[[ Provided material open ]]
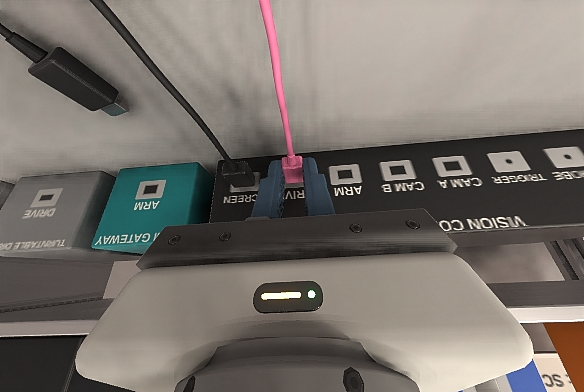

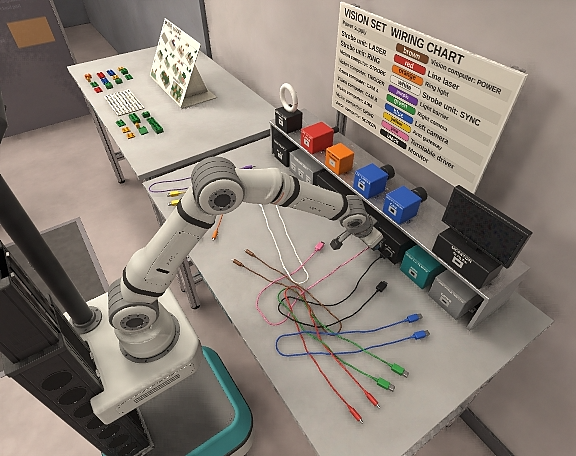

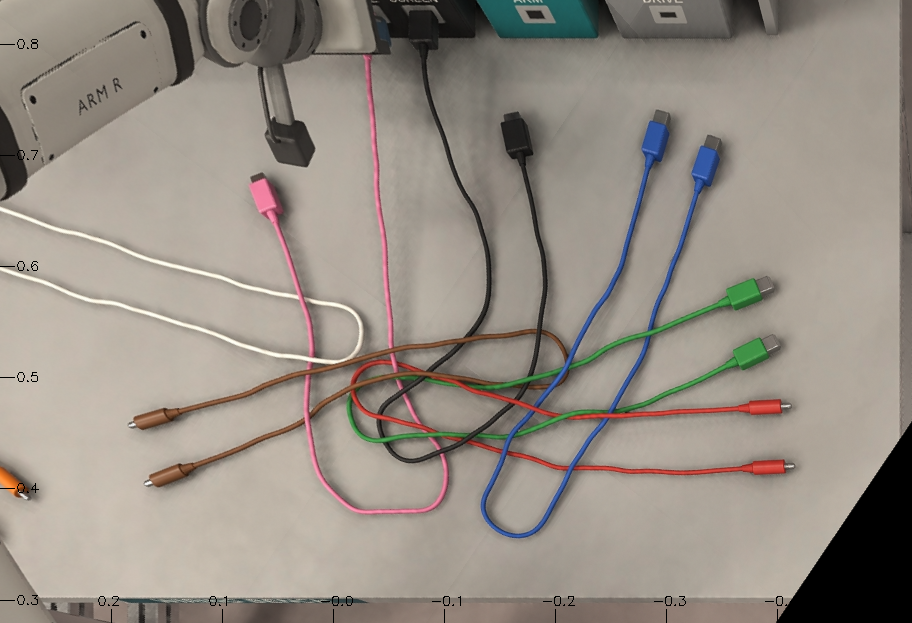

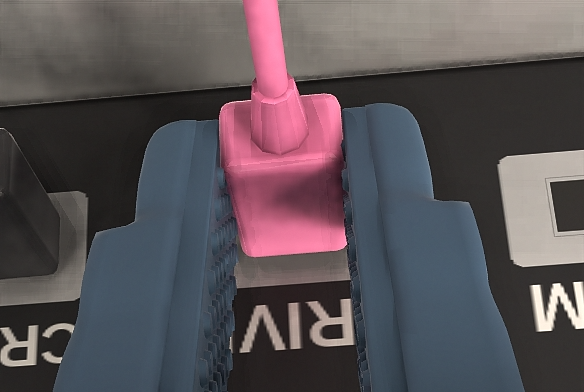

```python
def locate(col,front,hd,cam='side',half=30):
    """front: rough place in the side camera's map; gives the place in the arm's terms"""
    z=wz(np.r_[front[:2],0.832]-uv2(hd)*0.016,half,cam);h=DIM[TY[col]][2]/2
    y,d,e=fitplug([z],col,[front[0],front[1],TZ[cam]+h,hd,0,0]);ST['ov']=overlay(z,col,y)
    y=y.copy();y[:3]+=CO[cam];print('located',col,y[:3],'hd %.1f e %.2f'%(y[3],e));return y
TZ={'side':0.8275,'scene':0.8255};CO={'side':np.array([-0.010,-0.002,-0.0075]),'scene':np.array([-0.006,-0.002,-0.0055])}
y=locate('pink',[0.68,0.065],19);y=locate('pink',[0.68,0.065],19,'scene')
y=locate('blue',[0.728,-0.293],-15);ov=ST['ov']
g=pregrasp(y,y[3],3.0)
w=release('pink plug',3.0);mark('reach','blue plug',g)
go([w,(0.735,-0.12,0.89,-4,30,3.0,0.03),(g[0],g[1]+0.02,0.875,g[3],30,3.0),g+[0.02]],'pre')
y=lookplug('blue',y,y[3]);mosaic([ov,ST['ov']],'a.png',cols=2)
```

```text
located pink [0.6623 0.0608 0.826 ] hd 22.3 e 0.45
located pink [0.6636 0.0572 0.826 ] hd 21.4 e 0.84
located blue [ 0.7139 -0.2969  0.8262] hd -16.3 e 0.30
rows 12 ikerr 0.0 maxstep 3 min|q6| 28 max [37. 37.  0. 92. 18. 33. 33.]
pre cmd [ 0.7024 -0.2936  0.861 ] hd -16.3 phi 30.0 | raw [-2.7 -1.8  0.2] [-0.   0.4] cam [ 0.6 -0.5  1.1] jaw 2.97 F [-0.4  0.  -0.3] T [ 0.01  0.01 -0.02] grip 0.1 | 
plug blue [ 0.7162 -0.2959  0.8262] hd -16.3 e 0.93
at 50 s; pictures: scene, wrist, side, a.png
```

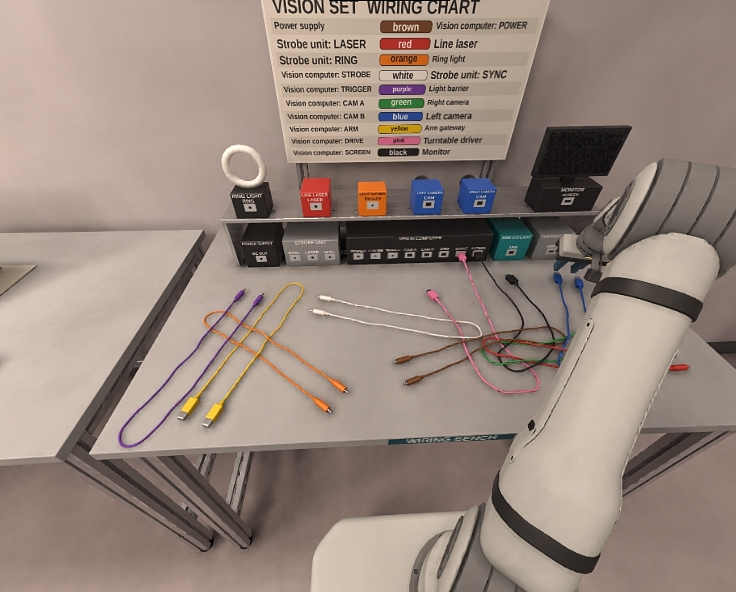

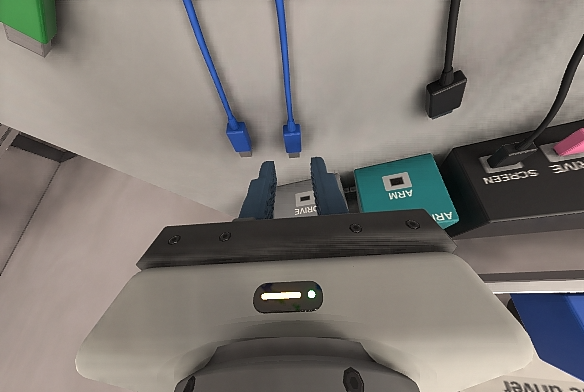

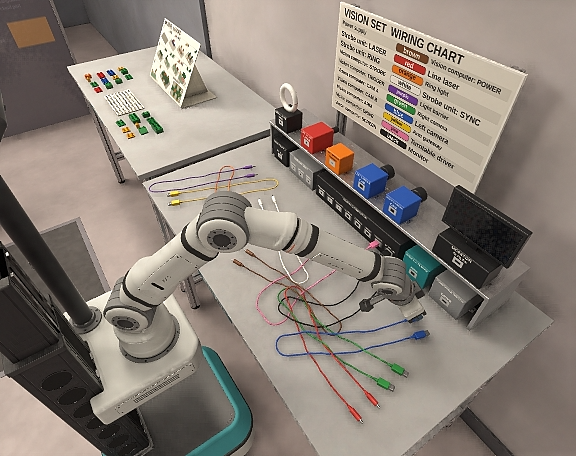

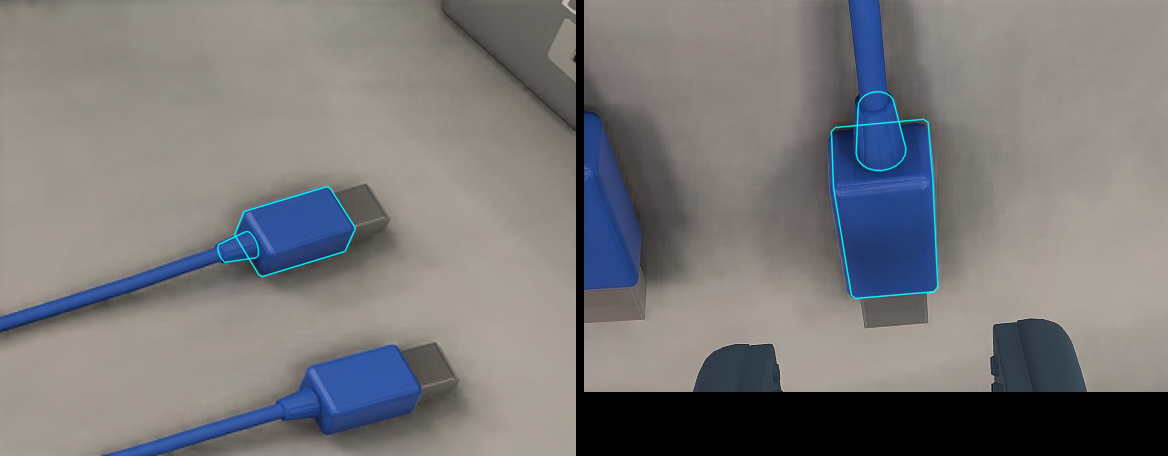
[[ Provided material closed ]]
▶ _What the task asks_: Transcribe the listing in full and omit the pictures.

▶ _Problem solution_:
```python
def locate(col,front,hd,cam='side',half=30):
    """front: rough place in the side camera's map; gives the place in the arm's terms"""
    z=wz(np.r_[front[:2],0.832]-uv2(hd)*0.016,half,cam);h=DIM[TY[col]][2]/2
    y,d,e=fitplug([z],col,[front[0],front[1],TZ[cam]+h,hd,0,0]);ST['ov']=overlay(z,col,y)
    y=y.copy();y[:3]+=CO[cam];print('located',col,y[:3],'hd %.1f e %.2f'%(y[3],e));return y
TZ={'side':0.8275,'scene':0.8255};CO={'side':np.array([-0.010,-0.002,-0.0075]),'scene':np.array([-0.006,-0.002,-0.0055])}
y=locate('pink',[0.68,0.065],19);y=locate('pink',[0.68,0.065],19,'scene')
y=locate('blue',[0.728,-0.293],-15);ov=ST['ov']
g=pregrasp(y,y[3],3.0)
w=release('pink plug',3.0);mark('reach','blue plug',g)
go([w,(0.735,-0.12,0.89,-4,30,3.0,0.03),(g[0],g[1]+0.02,0.875,g[3],30,3.0),g+[0.02]],'pre')
y=lookplug('blue',y,y[3]);mosaic([ov,ST['ov']],'a.png',cols=2)
```

```text
located pink [0.6623 0.0608 0.826 ] hd 22.3 e 0.45
located pink [0.6636 0.0572 0.826 ] hd 21.4 e 0.84
located blue [ 0.7139 -0.2969  0.8262] hd -16.3 e 0.30
rows 12 ikerr 0.0 maxstep 3 min|q6| 28 max [37. 37.  0. 92. 18. 33. 33.]
pre cmd [ 0.7024 -0.2936  0.861 ] hd -16.3 phi 30.0 | raw [-2.7 -1.8  0.2] [-0.   0.4] cam [ 0.6 -0.5  1.1] jaw 2.97 F [-0.4  0.  -0.3] T [ 0.01  0.01 -0.02] grip 0.1 | 
plug blue [ 0.7162 -0.2959  0.8262] hd -16.3 e 0.93
at 50 s; pictures: scene, wrist, side, a.png
```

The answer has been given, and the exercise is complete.